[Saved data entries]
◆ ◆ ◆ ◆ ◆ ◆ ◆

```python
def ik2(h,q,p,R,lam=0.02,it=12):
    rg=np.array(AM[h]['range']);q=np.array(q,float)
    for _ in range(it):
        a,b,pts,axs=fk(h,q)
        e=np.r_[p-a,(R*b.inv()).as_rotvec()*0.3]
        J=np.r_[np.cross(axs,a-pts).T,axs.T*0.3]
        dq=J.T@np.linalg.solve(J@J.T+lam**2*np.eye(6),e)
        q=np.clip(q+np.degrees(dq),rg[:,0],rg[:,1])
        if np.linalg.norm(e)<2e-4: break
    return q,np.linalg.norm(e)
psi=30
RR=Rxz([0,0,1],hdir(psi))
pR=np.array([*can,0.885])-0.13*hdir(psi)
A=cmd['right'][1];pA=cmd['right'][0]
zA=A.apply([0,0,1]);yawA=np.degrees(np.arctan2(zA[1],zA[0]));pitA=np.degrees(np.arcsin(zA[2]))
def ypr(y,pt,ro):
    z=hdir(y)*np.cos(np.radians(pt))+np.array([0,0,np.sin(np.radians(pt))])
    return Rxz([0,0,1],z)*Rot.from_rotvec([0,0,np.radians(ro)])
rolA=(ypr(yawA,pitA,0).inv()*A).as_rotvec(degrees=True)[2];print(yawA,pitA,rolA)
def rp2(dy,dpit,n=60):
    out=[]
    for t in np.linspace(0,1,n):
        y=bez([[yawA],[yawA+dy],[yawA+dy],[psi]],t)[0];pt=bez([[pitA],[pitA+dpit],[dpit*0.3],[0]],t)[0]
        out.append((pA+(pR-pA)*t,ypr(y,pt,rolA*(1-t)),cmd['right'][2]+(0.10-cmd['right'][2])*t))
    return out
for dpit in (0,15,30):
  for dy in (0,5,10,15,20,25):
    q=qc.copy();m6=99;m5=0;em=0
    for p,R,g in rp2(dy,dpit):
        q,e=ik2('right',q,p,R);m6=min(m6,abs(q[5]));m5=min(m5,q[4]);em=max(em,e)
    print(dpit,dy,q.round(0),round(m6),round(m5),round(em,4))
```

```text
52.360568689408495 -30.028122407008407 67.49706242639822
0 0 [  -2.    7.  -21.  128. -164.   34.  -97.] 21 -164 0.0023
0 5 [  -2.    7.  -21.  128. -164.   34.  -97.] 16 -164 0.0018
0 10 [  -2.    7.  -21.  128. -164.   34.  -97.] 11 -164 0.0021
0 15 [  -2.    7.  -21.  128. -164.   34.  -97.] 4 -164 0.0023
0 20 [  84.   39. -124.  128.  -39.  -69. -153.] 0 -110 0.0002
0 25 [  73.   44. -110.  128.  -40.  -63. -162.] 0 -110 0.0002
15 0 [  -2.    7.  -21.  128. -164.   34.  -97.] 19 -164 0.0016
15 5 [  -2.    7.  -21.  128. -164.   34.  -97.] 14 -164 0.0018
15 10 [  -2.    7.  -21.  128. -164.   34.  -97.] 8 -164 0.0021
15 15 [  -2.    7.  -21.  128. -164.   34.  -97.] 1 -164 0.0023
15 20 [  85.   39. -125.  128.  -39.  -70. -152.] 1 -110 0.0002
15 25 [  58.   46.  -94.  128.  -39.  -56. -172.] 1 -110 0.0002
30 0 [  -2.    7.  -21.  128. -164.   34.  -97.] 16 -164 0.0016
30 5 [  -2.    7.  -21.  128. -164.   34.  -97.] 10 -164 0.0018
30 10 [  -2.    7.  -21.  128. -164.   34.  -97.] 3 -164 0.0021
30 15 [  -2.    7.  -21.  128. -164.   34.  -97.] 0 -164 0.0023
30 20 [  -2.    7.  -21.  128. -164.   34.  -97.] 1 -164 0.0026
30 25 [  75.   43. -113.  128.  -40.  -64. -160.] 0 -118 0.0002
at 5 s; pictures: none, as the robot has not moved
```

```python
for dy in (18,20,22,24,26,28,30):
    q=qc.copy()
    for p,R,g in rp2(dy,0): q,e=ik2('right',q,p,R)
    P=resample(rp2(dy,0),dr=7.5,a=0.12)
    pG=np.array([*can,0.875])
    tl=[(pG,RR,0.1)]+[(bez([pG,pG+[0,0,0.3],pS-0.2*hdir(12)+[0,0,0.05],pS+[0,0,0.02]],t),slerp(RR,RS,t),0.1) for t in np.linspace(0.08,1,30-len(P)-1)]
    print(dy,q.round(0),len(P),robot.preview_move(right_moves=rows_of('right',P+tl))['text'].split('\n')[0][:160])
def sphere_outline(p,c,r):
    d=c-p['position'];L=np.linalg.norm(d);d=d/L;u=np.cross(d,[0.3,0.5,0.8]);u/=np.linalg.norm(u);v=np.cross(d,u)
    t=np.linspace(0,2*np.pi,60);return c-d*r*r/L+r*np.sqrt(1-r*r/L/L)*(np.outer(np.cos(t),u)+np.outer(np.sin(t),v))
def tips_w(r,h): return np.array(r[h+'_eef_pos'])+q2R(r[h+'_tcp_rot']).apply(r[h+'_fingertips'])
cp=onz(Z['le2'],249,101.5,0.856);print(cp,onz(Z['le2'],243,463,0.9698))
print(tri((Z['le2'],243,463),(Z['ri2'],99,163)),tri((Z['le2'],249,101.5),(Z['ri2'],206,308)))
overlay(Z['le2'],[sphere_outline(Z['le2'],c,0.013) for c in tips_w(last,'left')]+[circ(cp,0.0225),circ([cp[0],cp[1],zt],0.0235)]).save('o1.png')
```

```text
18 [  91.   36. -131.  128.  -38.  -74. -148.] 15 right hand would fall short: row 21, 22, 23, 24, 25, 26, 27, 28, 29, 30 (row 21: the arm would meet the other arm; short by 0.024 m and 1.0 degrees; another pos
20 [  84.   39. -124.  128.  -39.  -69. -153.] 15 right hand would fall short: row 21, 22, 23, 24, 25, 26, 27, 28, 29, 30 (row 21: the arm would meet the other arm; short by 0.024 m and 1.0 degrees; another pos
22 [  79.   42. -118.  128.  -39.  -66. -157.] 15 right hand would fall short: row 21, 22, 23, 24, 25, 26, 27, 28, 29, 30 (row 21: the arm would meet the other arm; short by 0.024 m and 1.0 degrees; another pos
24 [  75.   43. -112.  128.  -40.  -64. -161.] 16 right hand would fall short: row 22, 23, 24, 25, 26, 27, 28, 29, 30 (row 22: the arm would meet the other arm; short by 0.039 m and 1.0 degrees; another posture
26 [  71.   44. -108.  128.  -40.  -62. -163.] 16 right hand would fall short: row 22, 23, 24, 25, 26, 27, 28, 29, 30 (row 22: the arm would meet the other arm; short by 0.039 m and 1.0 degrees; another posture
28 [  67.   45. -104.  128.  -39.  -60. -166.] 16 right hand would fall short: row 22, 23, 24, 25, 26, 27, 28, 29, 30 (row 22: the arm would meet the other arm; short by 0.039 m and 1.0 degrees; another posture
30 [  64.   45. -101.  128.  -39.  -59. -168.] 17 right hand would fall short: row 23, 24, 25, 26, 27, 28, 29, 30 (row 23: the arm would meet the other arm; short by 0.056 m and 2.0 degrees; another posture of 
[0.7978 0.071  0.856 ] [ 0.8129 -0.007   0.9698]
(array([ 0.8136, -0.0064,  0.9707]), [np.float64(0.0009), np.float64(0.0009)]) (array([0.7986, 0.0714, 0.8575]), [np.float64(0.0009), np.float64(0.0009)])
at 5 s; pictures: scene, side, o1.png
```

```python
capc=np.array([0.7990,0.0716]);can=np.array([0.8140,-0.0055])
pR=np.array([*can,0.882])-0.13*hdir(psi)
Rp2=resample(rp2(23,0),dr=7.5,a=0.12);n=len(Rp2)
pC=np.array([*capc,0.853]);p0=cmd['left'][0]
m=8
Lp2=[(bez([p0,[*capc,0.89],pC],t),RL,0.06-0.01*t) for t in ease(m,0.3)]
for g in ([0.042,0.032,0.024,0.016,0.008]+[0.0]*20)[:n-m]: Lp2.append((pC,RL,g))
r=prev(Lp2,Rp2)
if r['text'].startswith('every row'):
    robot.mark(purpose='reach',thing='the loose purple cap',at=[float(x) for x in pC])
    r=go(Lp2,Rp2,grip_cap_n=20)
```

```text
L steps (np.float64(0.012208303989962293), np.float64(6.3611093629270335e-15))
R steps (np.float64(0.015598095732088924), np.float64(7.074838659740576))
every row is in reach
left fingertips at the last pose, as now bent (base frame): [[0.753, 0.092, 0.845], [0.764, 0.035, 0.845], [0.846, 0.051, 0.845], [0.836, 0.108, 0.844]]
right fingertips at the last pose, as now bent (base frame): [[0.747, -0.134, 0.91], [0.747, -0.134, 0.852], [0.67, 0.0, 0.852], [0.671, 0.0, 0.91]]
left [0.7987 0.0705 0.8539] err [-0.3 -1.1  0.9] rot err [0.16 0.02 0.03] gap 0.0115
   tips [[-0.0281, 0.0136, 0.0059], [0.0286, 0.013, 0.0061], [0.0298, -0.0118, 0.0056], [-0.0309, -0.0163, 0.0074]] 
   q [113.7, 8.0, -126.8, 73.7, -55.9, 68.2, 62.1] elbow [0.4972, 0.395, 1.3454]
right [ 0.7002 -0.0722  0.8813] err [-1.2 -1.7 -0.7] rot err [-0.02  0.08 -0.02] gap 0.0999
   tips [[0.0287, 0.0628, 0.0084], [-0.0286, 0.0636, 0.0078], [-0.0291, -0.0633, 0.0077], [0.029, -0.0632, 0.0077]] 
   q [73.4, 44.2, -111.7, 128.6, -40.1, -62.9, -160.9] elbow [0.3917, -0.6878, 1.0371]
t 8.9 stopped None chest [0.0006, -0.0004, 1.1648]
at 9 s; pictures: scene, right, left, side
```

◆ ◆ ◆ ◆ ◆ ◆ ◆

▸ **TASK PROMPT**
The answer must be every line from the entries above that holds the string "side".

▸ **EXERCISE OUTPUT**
at 5 s; pictures: scene, side, o1.png
at 9 s; pictures: scene, right, left, side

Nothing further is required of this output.